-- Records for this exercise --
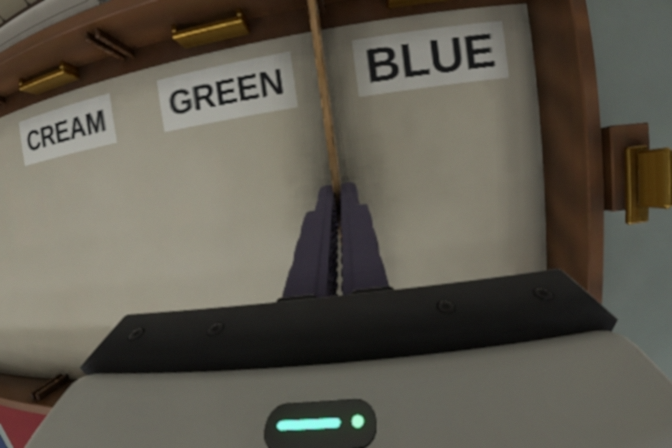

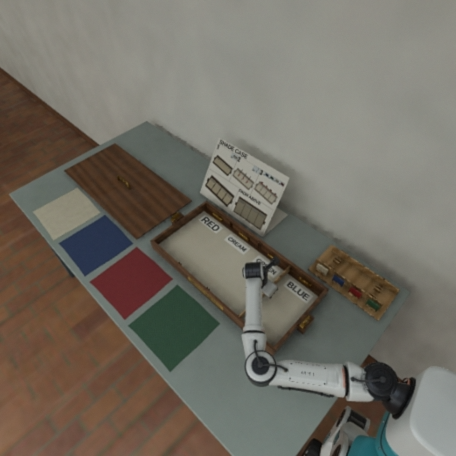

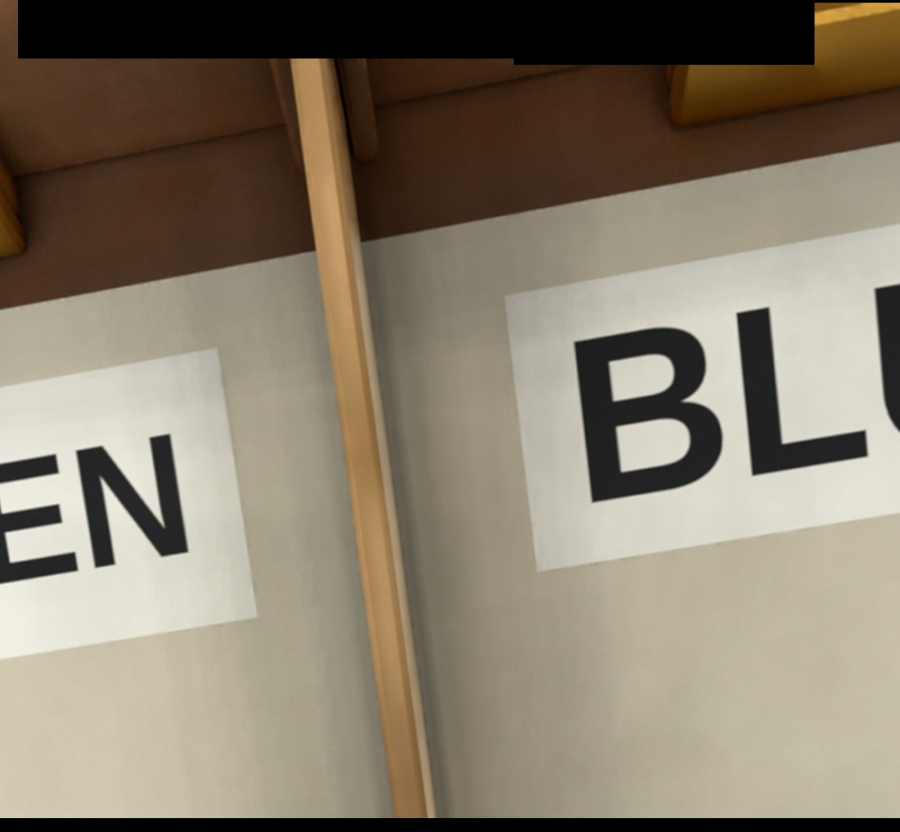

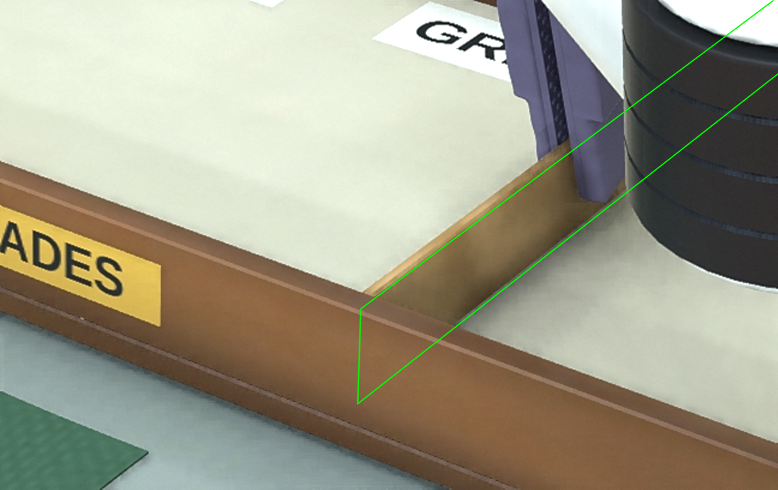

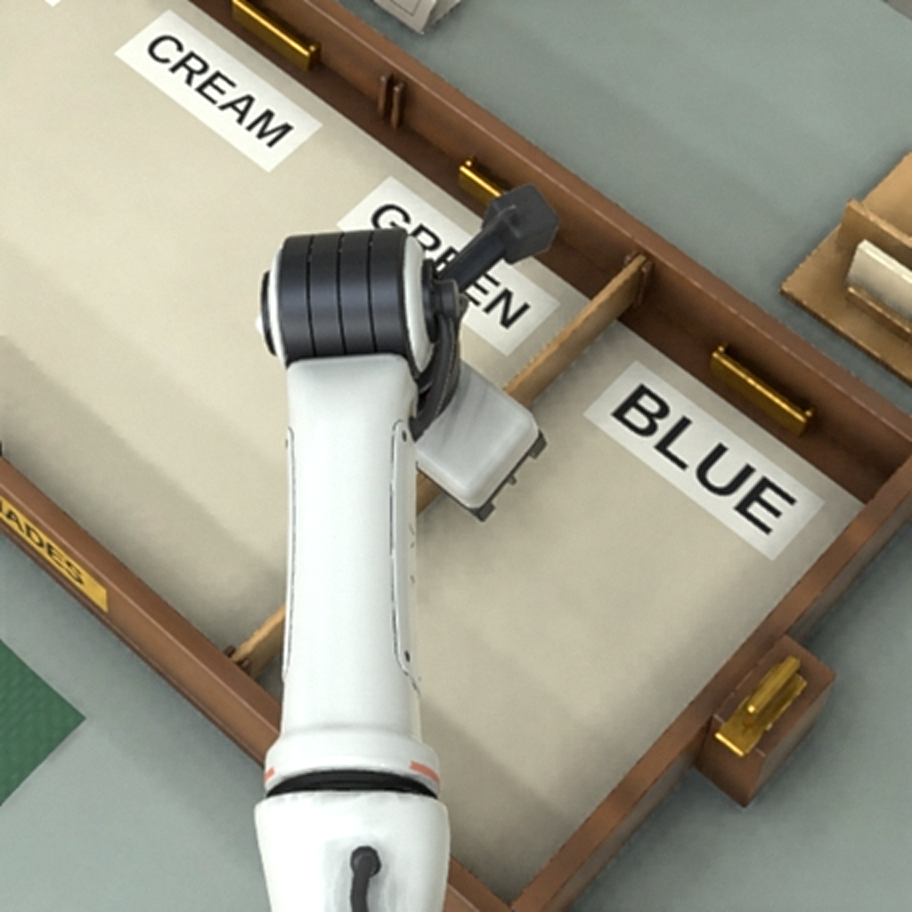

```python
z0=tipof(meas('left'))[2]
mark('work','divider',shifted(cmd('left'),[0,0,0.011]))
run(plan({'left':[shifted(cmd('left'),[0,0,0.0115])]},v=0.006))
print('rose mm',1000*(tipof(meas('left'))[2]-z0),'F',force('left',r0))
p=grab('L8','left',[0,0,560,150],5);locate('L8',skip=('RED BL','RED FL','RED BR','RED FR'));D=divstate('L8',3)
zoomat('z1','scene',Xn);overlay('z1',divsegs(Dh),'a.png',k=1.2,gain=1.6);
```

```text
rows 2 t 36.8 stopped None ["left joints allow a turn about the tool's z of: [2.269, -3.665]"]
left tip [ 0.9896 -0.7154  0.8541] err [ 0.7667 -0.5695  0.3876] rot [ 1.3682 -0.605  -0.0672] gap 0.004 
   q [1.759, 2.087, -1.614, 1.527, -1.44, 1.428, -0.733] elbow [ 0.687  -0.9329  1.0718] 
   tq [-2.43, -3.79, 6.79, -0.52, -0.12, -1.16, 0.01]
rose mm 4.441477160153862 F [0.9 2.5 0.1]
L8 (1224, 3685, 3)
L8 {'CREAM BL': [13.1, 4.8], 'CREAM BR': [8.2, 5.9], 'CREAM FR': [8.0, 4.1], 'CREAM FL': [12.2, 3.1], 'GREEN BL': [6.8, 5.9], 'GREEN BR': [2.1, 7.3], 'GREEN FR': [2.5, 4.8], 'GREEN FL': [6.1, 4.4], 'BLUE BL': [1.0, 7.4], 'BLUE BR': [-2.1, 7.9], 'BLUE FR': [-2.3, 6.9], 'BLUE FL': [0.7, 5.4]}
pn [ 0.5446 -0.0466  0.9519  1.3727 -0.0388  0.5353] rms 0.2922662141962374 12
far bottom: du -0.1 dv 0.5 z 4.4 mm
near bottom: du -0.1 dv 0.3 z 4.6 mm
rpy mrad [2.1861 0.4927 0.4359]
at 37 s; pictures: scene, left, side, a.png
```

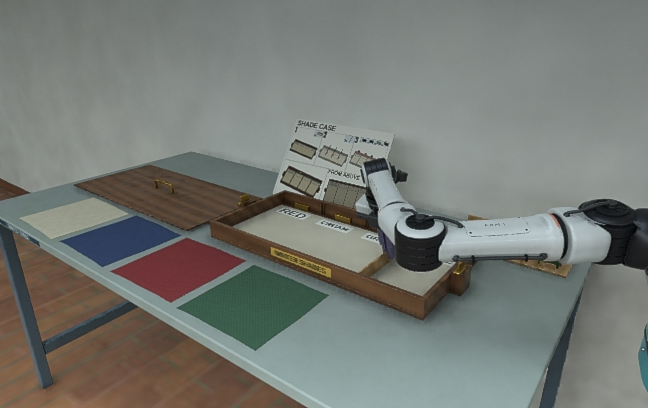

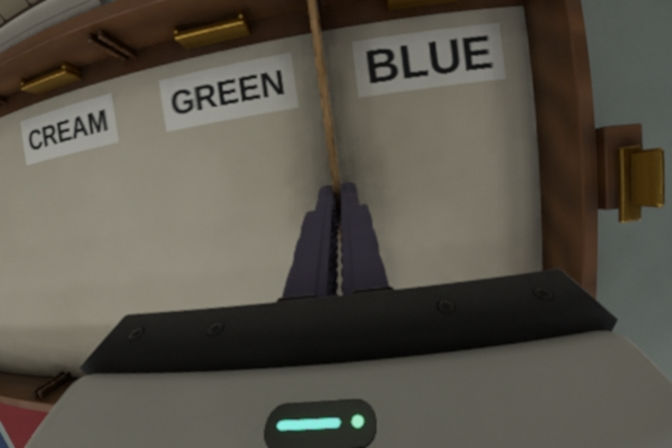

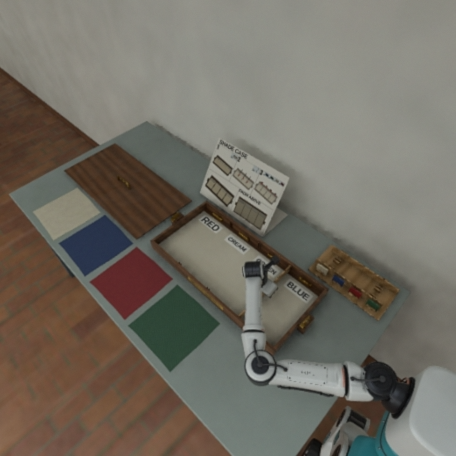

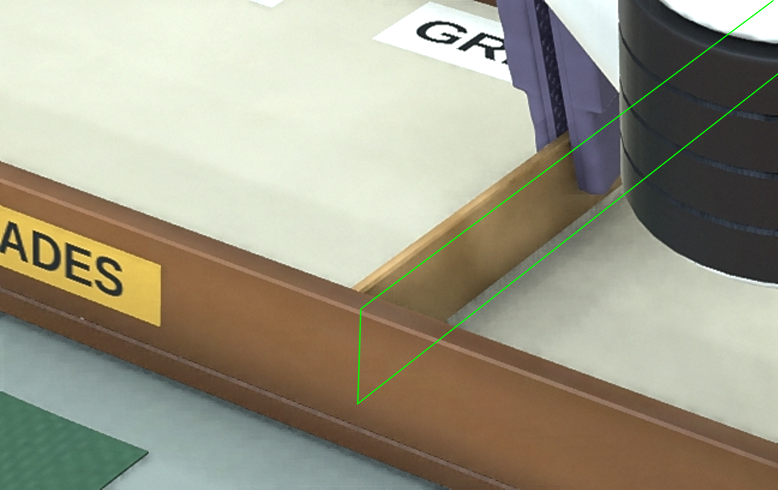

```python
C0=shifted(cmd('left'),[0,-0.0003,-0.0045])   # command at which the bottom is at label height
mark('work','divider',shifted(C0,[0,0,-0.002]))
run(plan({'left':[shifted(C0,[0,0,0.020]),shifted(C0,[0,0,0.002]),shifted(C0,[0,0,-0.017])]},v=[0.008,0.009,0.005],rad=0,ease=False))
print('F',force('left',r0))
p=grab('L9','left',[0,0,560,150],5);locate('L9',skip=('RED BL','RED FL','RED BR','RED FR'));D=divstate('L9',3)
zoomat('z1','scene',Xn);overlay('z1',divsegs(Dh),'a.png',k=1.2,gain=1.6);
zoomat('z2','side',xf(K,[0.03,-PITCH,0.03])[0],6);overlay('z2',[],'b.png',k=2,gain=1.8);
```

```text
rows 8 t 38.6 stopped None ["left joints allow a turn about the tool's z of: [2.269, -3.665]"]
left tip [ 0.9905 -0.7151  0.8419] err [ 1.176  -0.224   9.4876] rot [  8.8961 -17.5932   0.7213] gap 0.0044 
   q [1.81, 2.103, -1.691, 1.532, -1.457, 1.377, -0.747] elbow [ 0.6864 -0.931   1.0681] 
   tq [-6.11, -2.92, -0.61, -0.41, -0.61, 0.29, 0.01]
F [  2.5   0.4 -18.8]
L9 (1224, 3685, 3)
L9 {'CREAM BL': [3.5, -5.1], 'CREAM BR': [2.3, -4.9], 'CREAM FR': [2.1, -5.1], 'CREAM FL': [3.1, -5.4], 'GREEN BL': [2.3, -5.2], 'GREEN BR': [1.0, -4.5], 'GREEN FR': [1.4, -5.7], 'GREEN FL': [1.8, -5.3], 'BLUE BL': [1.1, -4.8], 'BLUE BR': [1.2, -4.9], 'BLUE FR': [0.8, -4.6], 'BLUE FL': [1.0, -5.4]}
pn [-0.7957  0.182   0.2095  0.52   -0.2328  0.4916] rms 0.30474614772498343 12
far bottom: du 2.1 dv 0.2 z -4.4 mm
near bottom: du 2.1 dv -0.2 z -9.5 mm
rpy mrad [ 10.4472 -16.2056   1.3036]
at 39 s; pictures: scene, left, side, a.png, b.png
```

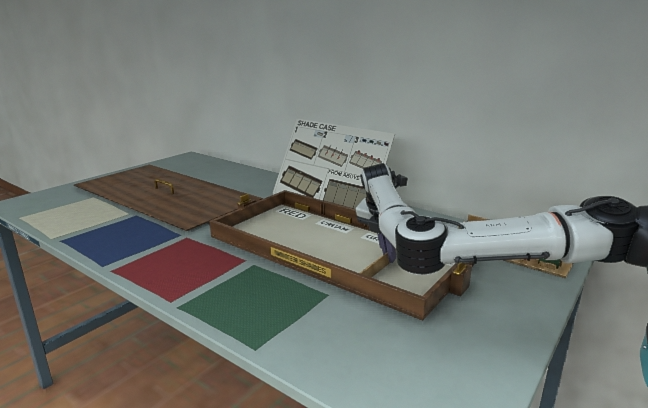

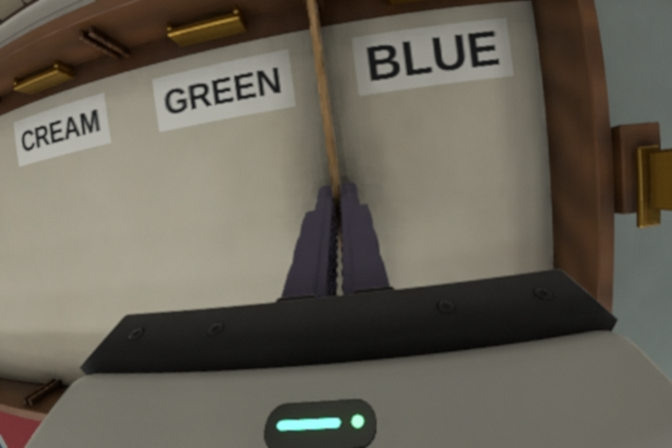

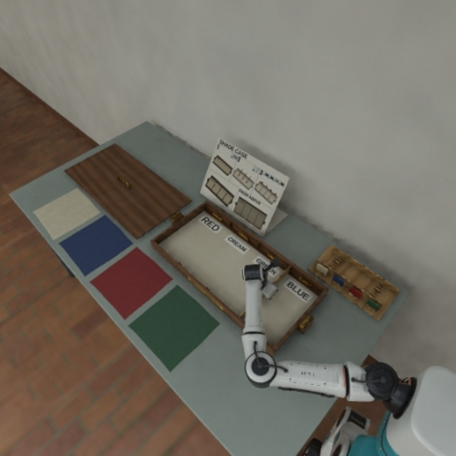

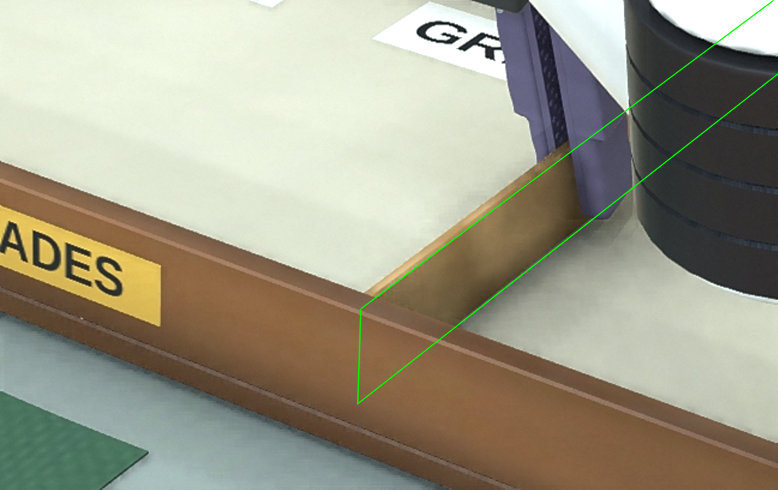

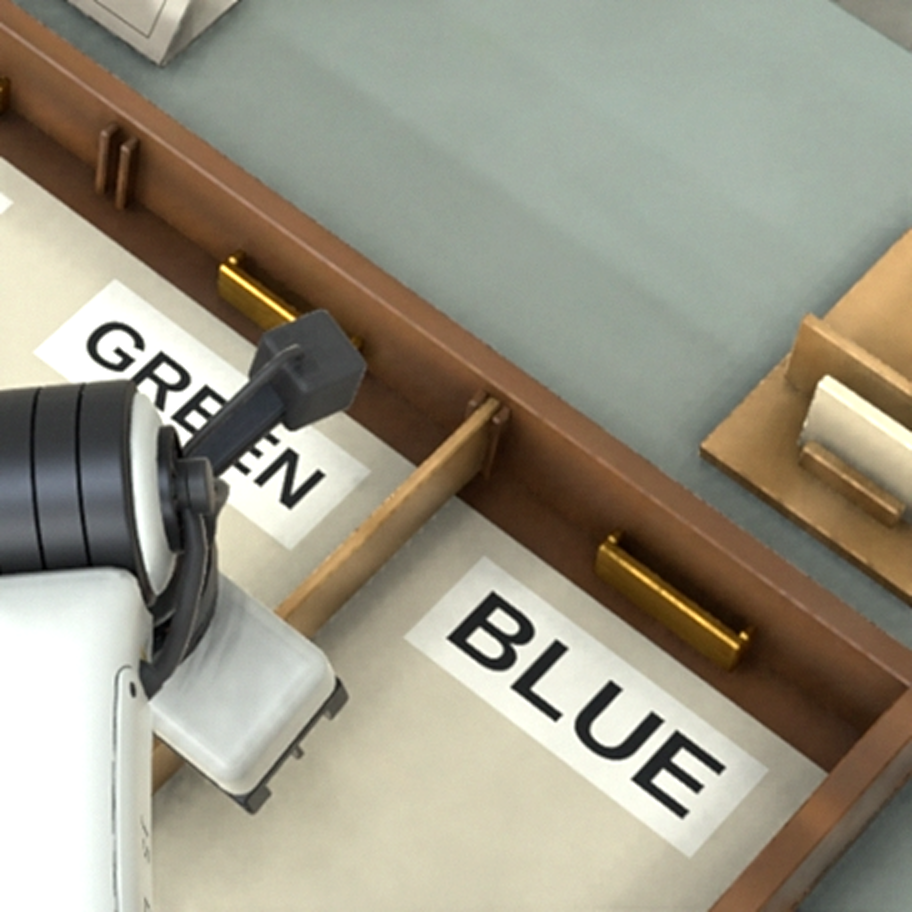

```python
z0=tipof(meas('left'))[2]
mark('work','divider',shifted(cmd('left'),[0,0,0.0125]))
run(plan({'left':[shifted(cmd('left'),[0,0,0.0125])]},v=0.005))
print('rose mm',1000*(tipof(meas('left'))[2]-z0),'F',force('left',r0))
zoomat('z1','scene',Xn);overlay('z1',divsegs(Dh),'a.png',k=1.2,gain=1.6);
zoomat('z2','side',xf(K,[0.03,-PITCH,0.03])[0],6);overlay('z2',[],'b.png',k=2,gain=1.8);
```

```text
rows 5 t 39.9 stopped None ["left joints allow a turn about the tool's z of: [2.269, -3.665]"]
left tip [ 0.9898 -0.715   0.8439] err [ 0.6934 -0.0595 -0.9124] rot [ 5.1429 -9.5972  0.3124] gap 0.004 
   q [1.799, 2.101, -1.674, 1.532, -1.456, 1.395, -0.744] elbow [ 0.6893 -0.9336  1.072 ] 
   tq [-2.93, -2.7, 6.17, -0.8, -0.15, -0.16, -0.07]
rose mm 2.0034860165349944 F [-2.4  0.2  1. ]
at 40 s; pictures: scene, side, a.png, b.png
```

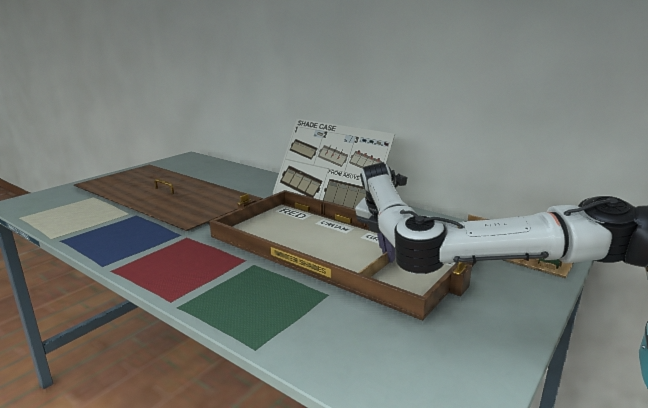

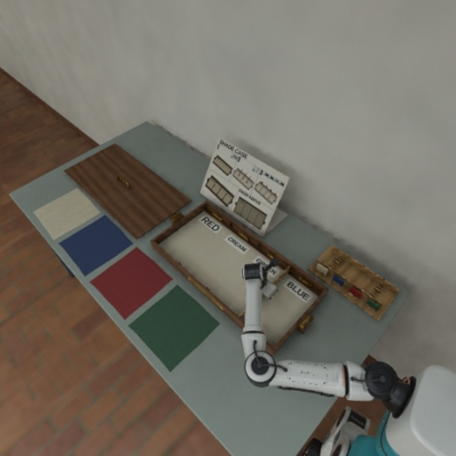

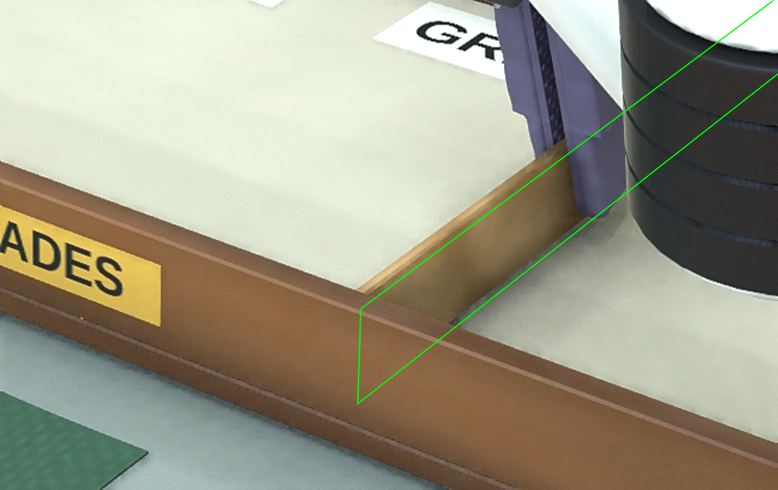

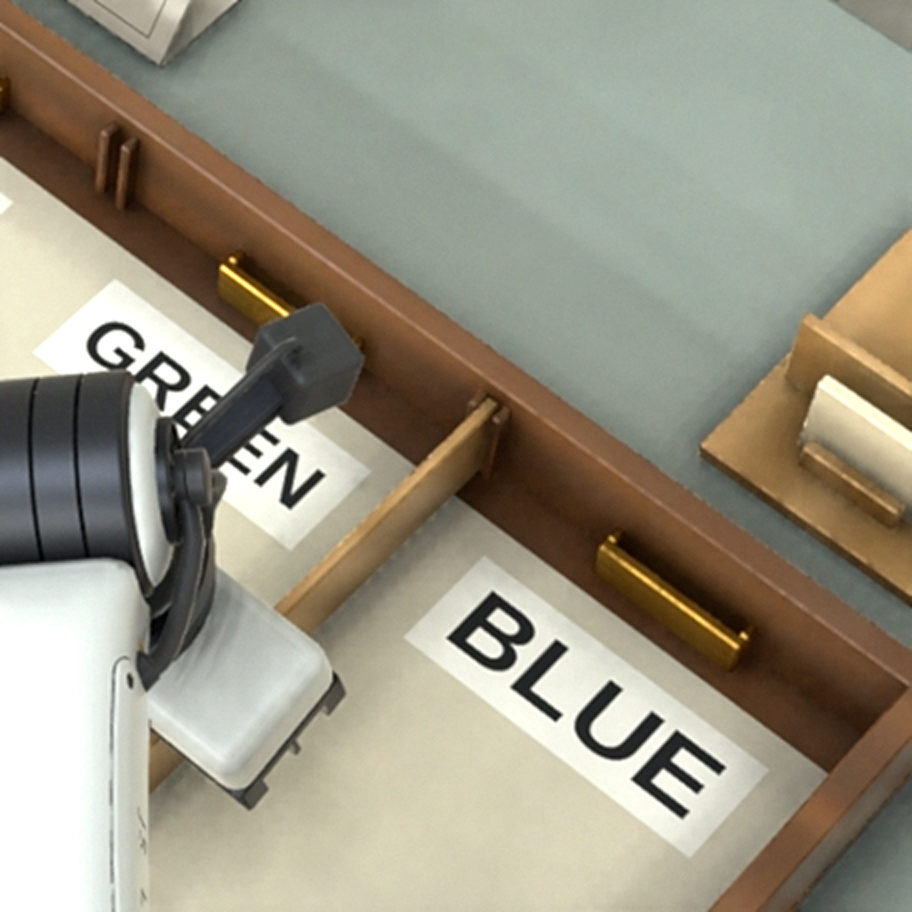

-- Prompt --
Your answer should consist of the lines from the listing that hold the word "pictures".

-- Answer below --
at 37 s; pictures: scene, left, side, a.png
at 39 s; pictures: scene, left, side, a.png, b.png
at 40 s; pictures: scene, side, a.png, b.png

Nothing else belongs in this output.